Но вот тут Нюрка не могла уже понять не только Голощековых, но и самое себя. В душе хотелось, чтобы Голощековы оставались в одном ряду не с Кургановскими и Савельевскими, а скорее с Трифоном Кубасовым, дружбу которого с Голощековыми раньше на селе ставили всем в пример. Но богатство у Голощековых поднималось как на дрожжах, от этого тоже никуда не денешься. Всем видно. И так же всем видно, что наравне с Голощековыми надрывалась на работе и Людмила Рещикова. А может, где и побольше их работала. У Варвары не посидишь сложа руки. Значит, по любым статьям Голощековы стали эксплуататорами чужого труда. А Людмила, выходит, не, кто иная, как самая заправская батрачка. За это Голощековых нужно осудить, а Людмиле посочувствовать. Но посочувствовать ей она никак не может.
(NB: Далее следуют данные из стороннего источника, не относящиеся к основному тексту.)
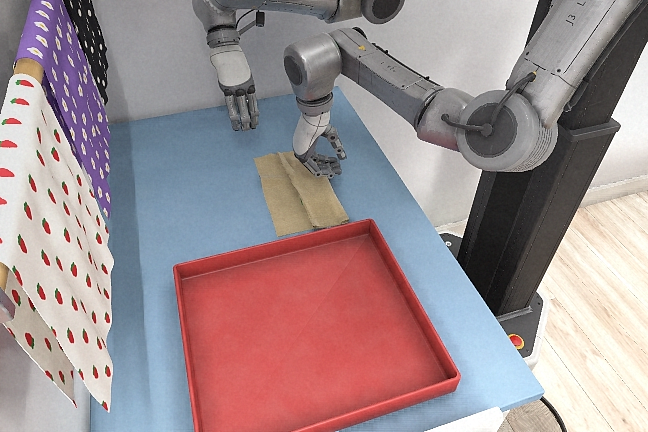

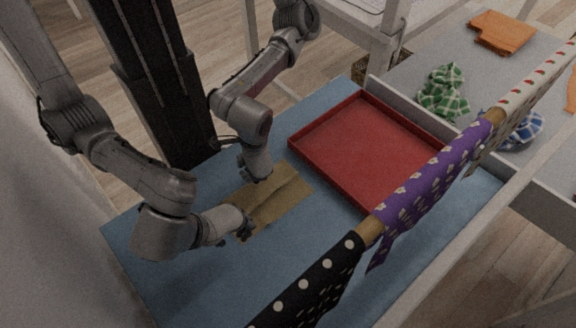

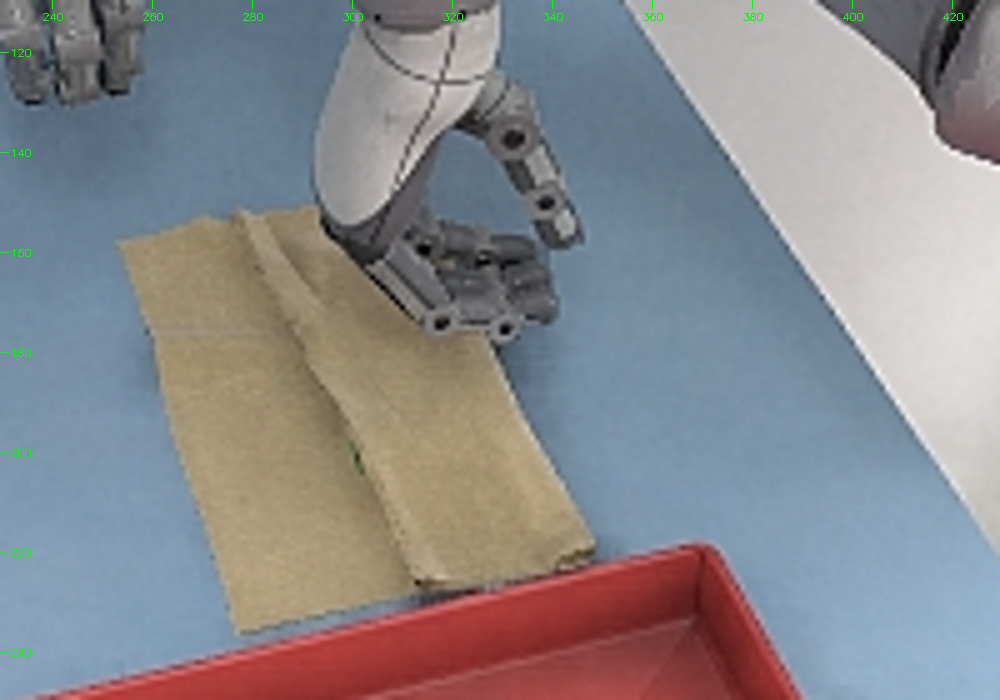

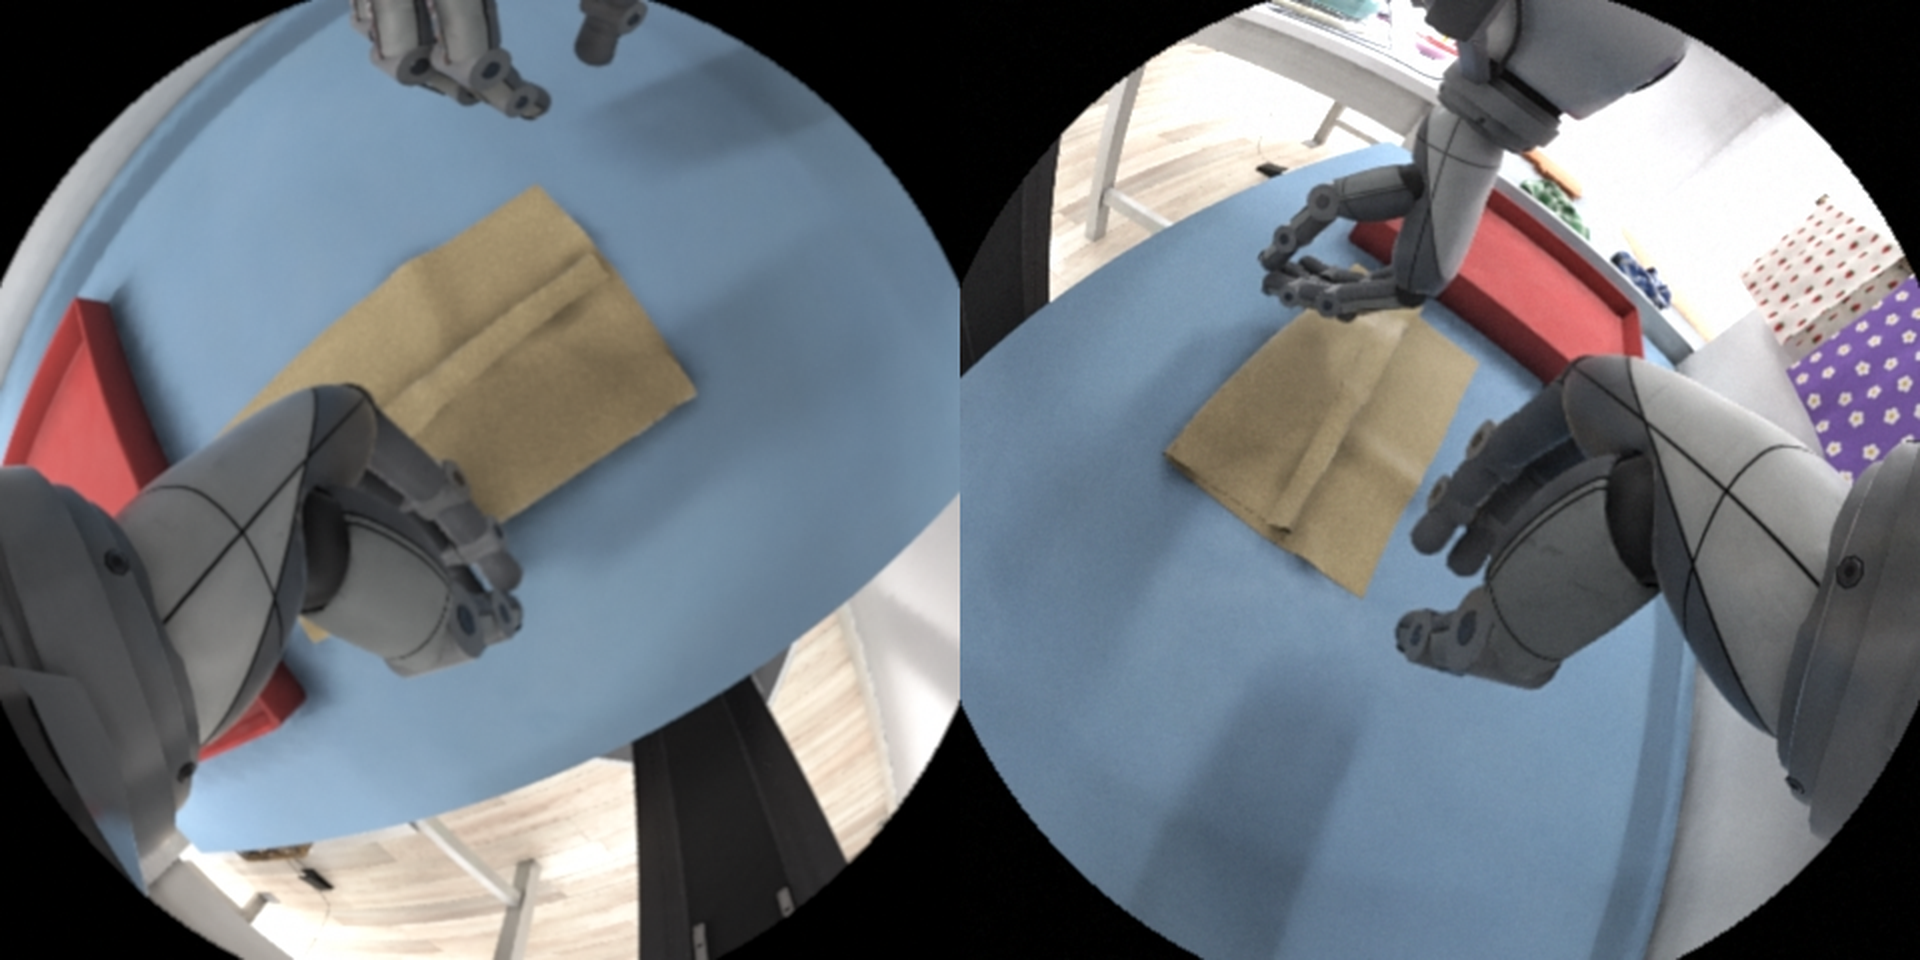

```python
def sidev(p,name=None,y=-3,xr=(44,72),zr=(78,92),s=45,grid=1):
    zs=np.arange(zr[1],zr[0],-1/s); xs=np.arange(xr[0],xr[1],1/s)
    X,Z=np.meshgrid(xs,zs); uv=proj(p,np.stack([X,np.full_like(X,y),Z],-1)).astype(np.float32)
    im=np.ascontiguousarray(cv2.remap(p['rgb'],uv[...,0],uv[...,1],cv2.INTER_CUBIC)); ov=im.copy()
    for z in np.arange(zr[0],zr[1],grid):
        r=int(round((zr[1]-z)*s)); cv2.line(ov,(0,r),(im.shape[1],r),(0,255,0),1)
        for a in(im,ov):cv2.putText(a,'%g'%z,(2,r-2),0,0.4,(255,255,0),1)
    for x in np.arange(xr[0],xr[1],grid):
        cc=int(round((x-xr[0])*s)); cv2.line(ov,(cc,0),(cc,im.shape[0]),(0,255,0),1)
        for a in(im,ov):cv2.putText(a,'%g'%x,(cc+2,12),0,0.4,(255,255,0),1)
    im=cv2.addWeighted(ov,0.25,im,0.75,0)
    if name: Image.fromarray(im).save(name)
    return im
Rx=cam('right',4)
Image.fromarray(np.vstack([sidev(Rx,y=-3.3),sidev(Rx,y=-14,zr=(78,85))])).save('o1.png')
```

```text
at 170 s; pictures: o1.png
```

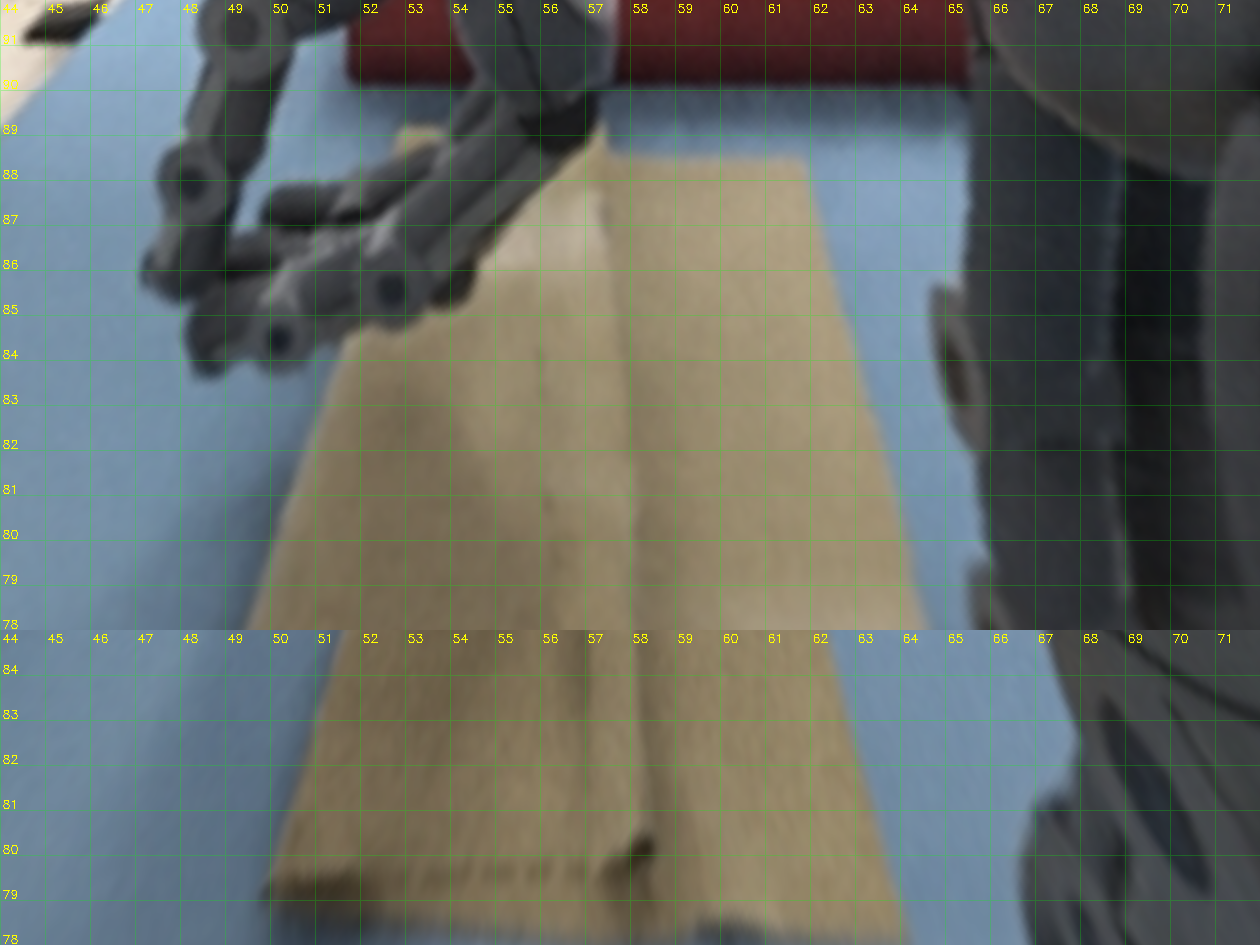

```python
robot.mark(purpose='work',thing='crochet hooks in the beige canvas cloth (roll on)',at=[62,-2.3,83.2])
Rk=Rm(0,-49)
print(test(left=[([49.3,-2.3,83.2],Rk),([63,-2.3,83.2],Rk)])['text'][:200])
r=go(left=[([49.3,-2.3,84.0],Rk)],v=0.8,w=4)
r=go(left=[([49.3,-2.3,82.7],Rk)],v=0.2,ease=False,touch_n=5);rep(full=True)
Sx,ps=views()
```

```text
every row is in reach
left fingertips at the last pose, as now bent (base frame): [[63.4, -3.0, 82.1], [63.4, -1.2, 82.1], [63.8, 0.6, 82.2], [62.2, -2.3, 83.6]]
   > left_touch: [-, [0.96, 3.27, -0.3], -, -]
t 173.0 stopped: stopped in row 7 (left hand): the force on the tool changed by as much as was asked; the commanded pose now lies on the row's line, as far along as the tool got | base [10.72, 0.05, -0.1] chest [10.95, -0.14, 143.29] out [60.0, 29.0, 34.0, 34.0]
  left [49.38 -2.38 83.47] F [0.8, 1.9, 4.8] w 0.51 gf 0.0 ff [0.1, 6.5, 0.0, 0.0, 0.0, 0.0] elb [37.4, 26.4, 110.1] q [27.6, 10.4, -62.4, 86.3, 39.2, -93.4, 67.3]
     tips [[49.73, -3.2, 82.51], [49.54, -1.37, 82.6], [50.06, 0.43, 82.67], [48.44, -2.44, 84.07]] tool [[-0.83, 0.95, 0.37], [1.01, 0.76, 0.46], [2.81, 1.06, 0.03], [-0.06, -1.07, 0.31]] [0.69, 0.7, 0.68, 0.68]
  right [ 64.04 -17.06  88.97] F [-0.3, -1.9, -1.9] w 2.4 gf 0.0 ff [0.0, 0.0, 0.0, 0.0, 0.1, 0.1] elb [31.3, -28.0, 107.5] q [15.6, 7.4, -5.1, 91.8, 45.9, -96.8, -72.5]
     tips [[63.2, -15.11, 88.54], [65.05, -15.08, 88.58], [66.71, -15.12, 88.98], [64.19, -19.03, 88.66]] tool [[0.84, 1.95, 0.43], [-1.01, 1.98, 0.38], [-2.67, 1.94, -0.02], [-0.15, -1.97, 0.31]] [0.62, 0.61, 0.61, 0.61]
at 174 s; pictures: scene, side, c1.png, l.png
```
Наоборот, мнится Нюрке, что и Голощековы-то как раз нутром своим словно бы подменились, жадничать стали с той поры, как в их доме появилась Людмила. И глупо и худо так думать, корила себя Нюрка, но думать иначе уже не могла.

Она прилежно записывала в тетрадку все, что ей называла Варвара. И остановилась над одной цифрой: было ясно - хозяйка утаила от переписи два подсвинка; от соседского глаза ничего не скроешь. Взять Варвару за руку да пройти с нею по всем закуткам, уличить во лжи? Но тогда за Голощековыми по деревне пойдет худая слава. Нюрка понимала, в лучшем свете станет выглядеть Людмила - батрачка, не дочь все-таки ихняя. А совесть комсомольская запрещала молчать. И Нюрка, не желая скандально ославить Варвару, чуть не час целый билась с ней за столом в трудном разговоре, но заставила все же признаться, и вместе с этим, уже к своему затаенному, больному удовольствию, выслушала от Варвары дюжину попутных поганых слов, вылитых ею на голову Людмилы.